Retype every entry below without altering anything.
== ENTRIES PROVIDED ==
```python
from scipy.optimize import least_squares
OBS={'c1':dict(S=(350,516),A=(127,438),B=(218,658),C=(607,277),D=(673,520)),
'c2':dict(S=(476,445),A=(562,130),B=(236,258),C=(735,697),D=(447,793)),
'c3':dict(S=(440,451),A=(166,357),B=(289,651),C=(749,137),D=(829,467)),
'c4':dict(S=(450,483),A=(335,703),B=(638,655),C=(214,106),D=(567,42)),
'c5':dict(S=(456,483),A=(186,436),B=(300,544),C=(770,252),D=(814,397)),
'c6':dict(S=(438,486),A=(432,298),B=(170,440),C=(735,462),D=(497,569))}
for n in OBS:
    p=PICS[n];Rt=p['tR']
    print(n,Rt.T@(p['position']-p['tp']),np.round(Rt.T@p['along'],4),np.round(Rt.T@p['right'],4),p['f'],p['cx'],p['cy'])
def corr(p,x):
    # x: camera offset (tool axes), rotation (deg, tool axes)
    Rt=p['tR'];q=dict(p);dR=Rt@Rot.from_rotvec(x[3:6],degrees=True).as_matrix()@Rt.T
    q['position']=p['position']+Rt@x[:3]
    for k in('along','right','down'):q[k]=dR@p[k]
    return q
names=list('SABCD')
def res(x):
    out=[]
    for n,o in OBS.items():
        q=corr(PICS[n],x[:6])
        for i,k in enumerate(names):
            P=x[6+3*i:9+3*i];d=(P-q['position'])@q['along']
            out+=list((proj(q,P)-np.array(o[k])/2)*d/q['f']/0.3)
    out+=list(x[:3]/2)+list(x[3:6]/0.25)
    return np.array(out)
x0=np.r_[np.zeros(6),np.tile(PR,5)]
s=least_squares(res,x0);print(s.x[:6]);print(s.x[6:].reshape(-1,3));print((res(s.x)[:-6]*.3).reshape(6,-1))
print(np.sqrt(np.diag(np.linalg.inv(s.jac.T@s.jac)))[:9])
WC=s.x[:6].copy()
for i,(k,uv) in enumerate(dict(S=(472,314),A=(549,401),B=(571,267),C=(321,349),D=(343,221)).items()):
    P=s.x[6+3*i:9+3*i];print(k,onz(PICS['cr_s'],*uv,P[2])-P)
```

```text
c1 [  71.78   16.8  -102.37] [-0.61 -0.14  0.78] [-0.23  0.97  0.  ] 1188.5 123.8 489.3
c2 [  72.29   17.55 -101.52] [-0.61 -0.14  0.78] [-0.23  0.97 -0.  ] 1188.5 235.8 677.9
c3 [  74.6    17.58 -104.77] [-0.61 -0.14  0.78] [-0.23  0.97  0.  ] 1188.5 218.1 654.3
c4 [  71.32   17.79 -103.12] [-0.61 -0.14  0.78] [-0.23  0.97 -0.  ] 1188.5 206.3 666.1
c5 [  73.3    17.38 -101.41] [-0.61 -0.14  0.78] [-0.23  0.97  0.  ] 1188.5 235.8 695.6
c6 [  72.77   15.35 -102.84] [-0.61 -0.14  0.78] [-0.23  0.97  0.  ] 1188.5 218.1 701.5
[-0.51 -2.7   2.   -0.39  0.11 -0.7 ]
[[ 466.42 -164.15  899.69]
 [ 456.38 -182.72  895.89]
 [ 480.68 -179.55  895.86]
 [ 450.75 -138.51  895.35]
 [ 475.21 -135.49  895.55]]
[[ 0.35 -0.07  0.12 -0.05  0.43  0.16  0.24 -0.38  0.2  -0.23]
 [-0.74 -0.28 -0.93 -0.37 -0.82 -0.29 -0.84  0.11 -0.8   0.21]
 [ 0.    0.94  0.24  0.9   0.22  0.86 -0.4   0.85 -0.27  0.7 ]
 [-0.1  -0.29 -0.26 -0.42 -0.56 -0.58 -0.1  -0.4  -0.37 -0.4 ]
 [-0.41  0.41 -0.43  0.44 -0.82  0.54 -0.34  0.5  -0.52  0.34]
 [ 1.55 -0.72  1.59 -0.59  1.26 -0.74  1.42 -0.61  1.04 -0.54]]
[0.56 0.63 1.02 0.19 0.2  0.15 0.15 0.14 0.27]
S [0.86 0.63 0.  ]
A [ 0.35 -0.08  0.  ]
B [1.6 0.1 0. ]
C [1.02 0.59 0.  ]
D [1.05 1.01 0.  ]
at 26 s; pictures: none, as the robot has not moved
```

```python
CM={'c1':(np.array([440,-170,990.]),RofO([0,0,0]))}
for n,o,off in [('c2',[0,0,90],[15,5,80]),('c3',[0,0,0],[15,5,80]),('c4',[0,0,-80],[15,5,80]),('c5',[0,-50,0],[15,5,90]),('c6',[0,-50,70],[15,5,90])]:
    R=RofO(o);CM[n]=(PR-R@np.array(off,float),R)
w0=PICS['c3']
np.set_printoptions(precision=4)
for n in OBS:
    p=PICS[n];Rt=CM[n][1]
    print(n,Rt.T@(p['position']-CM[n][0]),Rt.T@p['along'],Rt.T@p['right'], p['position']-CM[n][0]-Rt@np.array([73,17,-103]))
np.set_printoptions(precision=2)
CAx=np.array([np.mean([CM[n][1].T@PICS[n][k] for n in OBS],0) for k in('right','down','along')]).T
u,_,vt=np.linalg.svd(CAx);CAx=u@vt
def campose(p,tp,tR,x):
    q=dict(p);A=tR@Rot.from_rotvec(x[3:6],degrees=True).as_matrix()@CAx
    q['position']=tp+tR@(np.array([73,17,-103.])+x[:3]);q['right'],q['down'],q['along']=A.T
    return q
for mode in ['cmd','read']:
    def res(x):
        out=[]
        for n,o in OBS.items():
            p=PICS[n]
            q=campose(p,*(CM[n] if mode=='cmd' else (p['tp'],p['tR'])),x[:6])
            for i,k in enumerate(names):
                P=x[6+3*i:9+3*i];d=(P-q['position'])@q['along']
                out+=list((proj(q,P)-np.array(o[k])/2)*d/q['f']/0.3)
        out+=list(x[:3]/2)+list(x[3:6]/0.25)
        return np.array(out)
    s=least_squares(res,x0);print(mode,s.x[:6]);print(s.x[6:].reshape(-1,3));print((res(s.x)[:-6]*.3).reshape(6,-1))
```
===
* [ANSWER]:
```python
from scipy.optimize import least_squares
OBS={'c1':dict(S=(350,516),A=(127,438),B=(218,658),C=(607,277),D=(673,520)),
'c2':dict(S=(476,445),A=(562,130),B=(236,258),C=(735,697),D=(447,793)),
'c3':dict(S=(440,451),A=(166,357),B=(289,651),C=(749,137),D=(829,467)),
'c4':dict(S=(450,483),A=(335,703),B=(638,655),C=(214,106),D=(567,42)),
'c5':dict(S=(456,483),A=(186,436),B=(300,544),C=(770,252),D=(814,397)),
'c6':dict(S=(438,486),A=(432,298),B=(170,440),C=(735,462),D=(497,569))}
for n in OBS:
    p=PICS[n];Rt=p['tR']
    print(n,Rt.T@(p['position']-p['tp']),np.round(Rt.T@p['along'],4),np.round(Rt.T@p['right'],4),p['f'],p['cx'],p['cy'])
def corr(p,x):
    # x: camera offset (tool axes), rotation (deg, tool axes)
    Rt=p['tR'];q=dict(p);dR=Rt@Rot.from_rotvec(x[3:6],degrees=True).as_matrix()@Rt.T
    q['position']=p['position']+Rt@x[:3]
    for k in('along','right','down'):q[k]=dR@p[k]
    return q
names=list('SABCD')
def res(x):
    out=[]
    for n,o in OBS.items():
        q=corr(PICS[n],x[:6])
        for i,k in enumerate(names):
            P=x[6+3*i:9+3*i];d=(P-q['position'])@q['along']
            out+=list((proj(q,P)-np.array(o[k])/2)*d/q['f']/0.3)
    out+=list(x[:3]/2)+list(x[3:6]/0.25)
    return np.array(out)
x0=np.r_[np.zeros(6),np.tile(PR,5)]
s=least_squares(res,x0);print(s.x[:6]);print(s.x[6:].reshape(-1,3));print((res(s.x)[:-6]*.3).reshape(6,-1))
print(np.sqrt(np.diag(np.linalg.inv(s.jac.T@s.jac)))[:9])
WC=s.x[:6].copy()
for i,(k,uv) in enumerate(dict(S=(472,314),A=(549,401),B=(571,267),C=(321,349),D=(343,221)).items()):
    P=s.x[6+3*i:9+3*i];print(k,onz(PICS['cr_s'],*uv,P[2])-P)
```

```text
c1 [  71.78   16.8  -102.37] [-0.61 -0.14  0.78] [-0.23  0.97  0.  ] 1188.5 123.8 489.3
c2 [  72.29   17.55 -101.52] [-0.61 -0.14  0.78] [-0.23  0.97 -0.  ] 1188.5 235.8 677.9
c3 [  74.6    17.58 -104.77] [-0.61 -0.14  0.78] [-0.23  0.97  0.  ] 1188.5 218.1 654.3
c4 [  71.32   17.79 -103.12] [-0.61 -0.14  0.78] [-0.23  0.97 -0.  ] 1188.5 206.3 666.1
c5 [  73.3    17.38 -101.41] [-0.61 -0.14  0.78] [-0.23  0.97  0.  ] 1188.5 235.8 695.6
c6 [  72.77   15.35 -102.84] [-0.61 -0.14  0.78] [-0.23  0.97  0.  ] 1188.5 218.1 701.5
[-0.51 -2.7   2.   -0.39  0.11 -0.7 ]
[[ 466.42 -164.15  899.69]
 [ 456.38 -182.72  895.89]
 [ 480.68 -179.55  895.86]
 [ 450.75 -138.51  895.35]
 [ 475.21 -135.49  895.55]]
[[ 0.35 -0.07  0.12 -0.05  0.43  0.16  0.24 -0.38  0.2  -0.23]
 [-0.74 -0.28 -0.93 -0.37 -0.82 -0.29 -0.84  0.11 -0.8   0.21]
 [ 0.    0.94  0.24  0.9   0.22  0.86 -0.4   0.85 -0.27  0.7 ]
 [-0.1  -0.29 -0.26 -0.42 -0.56 -0.58 -0.1  -0.4  -0.37 -0.4 ]
 [-0.41  0.41 -0.43  0.44 -0.82  0.54 -0.34  0.5  -0.52  0.34]
 [ 1.55 -0.72  1.59 -0.59  1.26 -0.74  1.42 -0.61  1.04 -0.54]]
[0.56 0.63 1.02 0.19 0.2  0.15 0.15 0.14 0.27]
S [0.86 0.63 0.  ]
A [ 0.35 -0.08  0.  ]
B [1.6 0.1 0. ]
C [1.02 0.59 0.  ]
D [1.05 1.01 0.  ]
at 26 s; pictures: none, as the robot has not moved
```

```python
CM={'c1':(np.array([440,-170,990.]),RofO([0,0,0]))}
for n,o,off in [('c2',[0,0,90],[15,5,80]),('c3',[0,0,0],[15,5,80]),('c4',[0,0,-80],[15,5,80]),('c5',[0,-50,0],[15,5,90]),('c6',[0,-50,70],[15,5,90])]:
    R=RofO(o);CM[n]=(PR-R@np.array(off,float),R)
w0=PICS['c3']
np.set_printoptions(precision=4)
for n in OBS:
    p=PICS[n];Rt=CM[n][1]
    print(n,Rt.T@(p['position']-CM[n][0]),Rt.T@p['along'],Rt.T@p['right'], p['position']-CM[n][0]-Rt@np.array([73,17,-103]))
np.set_printoptions(precision=2)
CAx=np.array([np.mean([CM[n][1].T@PICS[n][k] for n in OBS],0) for k in('right','down','along')]).T
u,_,vt=np.linalg.svd(CAx);CAx=u@vt
def campose(p,tp,tR,x):
    q=dict(p);A=tR@Rot.from_rotvec(x[3:6],degrees=True).as_matrix()@CAx
    q['position']=tp+tR@(np.array([73,17,-103.])+x[:3]);q['right'],q['down'],q['along']=A.T
    return q
for mode in ['cmd','read']:
    def res(x):
        out=[]
        for n,o in OBS.items():
            p=PICS[n]
            q=campose(p,*(CM[n] if mode=='cmd' else (p['tp'],p['tR'])),x[:6])
            for i,k in enumerate(names):
                P=x[6+3*i:9+3*i];d=(P-q['position'])@q['along']
                out+=list((proj(q,P)-np.array(o[k])/2)*d/q['f']/0.3)
        out+=list(x[:3]/2)+list(x[3:6]/0.25)
        return np.array(out)
    s=least_squares(res,x0);print(mode,s.x[:6]);print(s.x[6:].reshape(-1,3));print((res(s.x)[:-6]*.3).reshape(6,-1))
```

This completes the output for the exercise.